Antes de ser um livro sobre a separação ainda na infância de dois irmão, O Silêncio das Montanhas é um retrato emocionalmente triste e inevitável das angústias que todas as relações humanas acarretam...
Nota: ★★★★★
Algumas
histórias tem o dom de nos fazer ter esperanças mesmo que o mundo esteja
desabando ao nosso redor. Outras tem o dom de nos divertir e ver que a vida
pode ser levada de forma leve. Mas algumas parecem que foram feitas com o
intuito de abrir nossos olhos para uma realidade onde nem sempre tudo é
possível e mesmo a felicidade, quando chega, não é tão colorida e vem mesclada
com um tempero agridoce. É o caso do ótimo “O Silêncio das Montanhas” de Khaled
Hosseini. Chegar ao ponto final do livro e não sentir um aperto no peito, quase
como uma facada, é como caminhar no deserto e não ter sede. Só é possível se você tem alguma parte
do cérebro desligada que te impossibilite de se emocionar, de sentir empatia.

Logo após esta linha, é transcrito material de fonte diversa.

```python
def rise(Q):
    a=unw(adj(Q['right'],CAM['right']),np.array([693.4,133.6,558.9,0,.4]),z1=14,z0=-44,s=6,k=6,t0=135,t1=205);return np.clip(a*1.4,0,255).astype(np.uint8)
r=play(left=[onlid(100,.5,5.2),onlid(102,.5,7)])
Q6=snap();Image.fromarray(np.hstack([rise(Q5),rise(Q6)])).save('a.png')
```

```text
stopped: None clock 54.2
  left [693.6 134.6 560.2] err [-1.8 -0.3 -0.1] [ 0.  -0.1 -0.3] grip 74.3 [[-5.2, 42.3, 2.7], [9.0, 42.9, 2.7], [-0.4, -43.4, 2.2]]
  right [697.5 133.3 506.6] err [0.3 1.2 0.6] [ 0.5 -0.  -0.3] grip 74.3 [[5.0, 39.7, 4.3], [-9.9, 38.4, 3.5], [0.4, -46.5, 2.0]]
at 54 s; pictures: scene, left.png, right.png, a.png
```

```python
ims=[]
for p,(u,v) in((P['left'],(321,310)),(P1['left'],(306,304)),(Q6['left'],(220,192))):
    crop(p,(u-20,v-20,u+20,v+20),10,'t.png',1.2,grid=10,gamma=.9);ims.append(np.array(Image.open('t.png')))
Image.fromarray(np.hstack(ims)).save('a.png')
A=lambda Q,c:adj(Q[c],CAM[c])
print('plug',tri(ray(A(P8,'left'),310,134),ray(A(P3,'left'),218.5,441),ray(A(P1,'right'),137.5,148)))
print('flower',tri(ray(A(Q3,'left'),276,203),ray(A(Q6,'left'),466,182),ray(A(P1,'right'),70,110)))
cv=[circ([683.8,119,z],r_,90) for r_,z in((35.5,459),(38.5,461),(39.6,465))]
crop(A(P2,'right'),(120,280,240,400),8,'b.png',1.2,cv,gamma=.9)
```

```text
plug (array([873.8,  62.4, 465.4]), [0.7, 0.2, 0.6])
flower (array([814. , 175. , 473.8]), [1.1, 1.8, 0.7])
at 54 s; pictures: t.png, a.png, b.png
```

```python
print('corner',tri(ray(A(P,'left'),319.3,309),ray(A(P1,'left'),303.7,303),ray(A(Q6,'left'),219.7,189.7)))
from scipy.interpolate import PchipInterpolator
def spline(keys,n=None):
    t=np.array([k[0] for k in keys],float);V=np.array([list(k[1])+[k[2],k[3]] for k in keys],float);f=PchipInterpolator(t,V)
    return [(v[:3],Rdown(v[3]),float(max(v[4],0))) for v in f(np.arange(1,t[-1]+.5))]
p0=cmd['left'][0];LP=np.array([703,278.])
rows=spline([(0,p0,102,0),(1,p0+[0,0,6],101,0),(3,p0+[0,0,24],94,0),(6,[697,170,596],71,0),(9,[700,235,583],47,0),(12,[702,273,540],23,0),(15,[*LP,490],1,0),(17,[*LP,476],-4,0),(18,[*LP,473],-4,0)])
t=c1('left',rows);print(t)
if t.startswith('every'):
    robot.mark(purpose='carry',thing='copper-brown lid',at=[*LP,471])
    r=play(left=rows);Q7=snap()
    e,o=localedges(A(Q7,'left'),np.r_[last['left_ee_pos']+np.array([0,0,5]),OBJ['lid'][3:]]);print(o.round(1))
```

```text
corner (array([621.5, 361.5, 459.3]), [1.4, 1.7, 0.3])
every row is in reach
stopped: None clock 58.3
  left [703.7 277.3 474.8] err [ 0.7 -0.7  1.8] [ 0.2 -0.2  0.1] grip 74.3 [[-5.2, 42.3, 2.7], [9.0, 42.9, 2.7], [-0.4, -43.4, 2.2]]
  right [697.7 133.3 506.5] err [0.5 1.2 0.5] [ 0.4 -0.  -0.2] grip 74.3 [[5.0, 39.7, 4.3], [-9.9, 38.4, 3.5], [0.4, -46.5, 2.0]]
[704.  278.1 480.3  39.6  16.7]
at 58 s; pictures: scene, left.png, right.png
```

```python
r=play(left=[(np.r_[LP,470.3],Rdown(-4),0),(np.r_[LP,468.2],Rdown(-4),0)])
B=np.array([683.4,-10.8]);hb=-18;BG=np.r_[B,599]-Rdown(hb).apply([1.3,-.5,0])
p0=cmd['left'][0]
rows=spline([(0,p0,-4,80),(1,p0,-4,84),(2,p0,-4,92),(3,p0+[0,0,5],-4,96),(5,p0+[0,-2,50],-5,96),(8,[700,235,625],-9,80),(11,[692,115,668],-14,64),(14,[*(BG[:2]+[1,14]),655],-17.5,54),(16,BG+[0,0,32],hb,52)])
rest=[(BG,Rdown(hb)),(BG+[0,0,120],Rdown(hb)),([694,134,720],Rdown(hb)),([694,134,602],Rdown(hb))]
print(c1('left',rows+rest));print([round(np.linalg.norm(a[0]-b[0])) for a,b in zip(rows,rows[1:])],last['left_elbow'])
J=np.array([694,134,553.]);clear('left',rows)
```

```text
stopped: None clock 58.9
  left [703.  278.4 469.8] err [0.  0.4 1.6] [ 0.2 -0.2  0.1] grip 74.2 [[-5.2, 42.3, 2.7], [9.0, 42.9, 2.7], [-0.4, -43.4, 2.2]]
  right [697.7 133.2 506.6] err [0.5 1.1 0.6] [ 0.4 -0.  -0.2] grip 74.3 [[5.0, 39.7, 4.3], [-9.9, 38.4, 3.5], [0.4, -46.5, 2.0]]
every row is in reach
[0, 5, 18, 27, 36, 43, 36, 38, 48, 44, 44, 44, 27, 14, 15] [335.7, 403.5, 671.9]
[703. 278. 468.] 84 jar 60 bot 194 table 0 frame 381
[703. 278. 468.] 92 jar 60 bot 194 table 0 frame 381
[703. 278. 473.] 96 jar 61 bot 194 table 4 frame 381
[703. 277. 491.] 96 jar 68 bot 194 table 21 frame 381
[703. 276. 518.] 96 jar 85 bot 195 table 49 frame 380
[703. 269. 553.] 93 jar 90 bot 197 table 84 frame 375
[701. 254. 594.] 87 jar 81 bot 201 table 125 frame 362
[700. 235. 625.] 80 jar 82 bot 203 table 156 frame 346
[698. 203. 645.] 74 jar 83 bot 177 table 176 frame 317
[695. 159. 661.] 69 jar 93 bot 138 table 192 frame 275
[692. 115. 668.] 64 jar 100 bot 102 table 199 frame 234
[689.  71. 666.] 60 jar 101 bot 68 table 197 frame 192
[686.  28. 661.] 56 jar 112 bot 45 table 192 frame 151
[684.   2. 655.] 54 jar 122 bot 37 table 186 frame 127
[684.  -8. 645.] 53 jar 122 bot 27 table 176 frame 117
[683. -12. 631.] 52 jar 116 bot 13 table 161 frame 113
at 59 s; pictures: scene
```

De ver que o mundo, ainda que cheio de possibilidades maravilhosas, pode ser um
lugar cruel e que a nossa vida nem sempre é guiada por aquilo queremos.
Quando
lançou o ótimo "O Caçador de Pipas" no ano de 2003, Hosseini conseguiu emocionar
milhares de leitores com sua escrita que penetra o fundo da alma humana. Não há
como negar que ele é um ótimo contador de histórias. Em O Silêncio das
Montanhas, o autor aplica uma narrativa um pouco distinta do que estamos
habituados em suas obras, mas não esconde seu verdadeiro trunfo como escritor:
nos emocionar.
No
livro, acompanhamos a vida de Pari e Abdullah, duas crianças que tem um laço
mais forte que o fraternal que as une. É como se pertencessem a faces diferentes da
mesma moeda. Impossível dissociar um do outro. Porém, a vida nem sempre
funciona como a gente quer e por motivos extremos, Pari e Abdullah são
separados. Aí, temos a saga de duas almas que seguirão suas vidas com oceanos de distância mas o reflexo delas, uma na outra, sempre será uma presença constante.
A
narrativa fragmentada que serve para
mostrar diversos pontos de vista de uma história maior, pode afastar alguns
leitores, haja vista a dificuldade de num primeiro momento, relacionar-se
sentimentalmente com o enredo. Porém, se você se enquadrar nesse grupo, faça um
esforço e dê uma chance a este livro. Mesmo parecendo uma coleção de contos que se entrelaçam, a narrativa é coesa e abre espaço para um alcance maior e serve o objetivo do autor que é nos mostrar as intrincadas relações da vida,
Apesar
de ter como foco principal a vida de Pari e Abdullah, o livro é uma viagem por
gerações e personagens onde atitudes tomadas por um, reflete-se de forma
incomensurável na vida do outro. É uma gama gigante de personagens, vilas e
países que de forma direta ou indireta aglutinam-se para rebater na vida de
Pari e Abdullah. Claro, em se tratando de Kaled Housseini, a guerra não poderia
ficar de fora.
É
impossível fazer um panorama do Afeganistão retratando o modo de vida e de
pensar de seu povo sem mencionar este mal que independente dos avanços
tecnológicos e humanistas que nossa espécie tenha alcançado, consegue parecer
etéreo ao homo sapiens. Mas de forma sábia o autor não foca no conflito em si.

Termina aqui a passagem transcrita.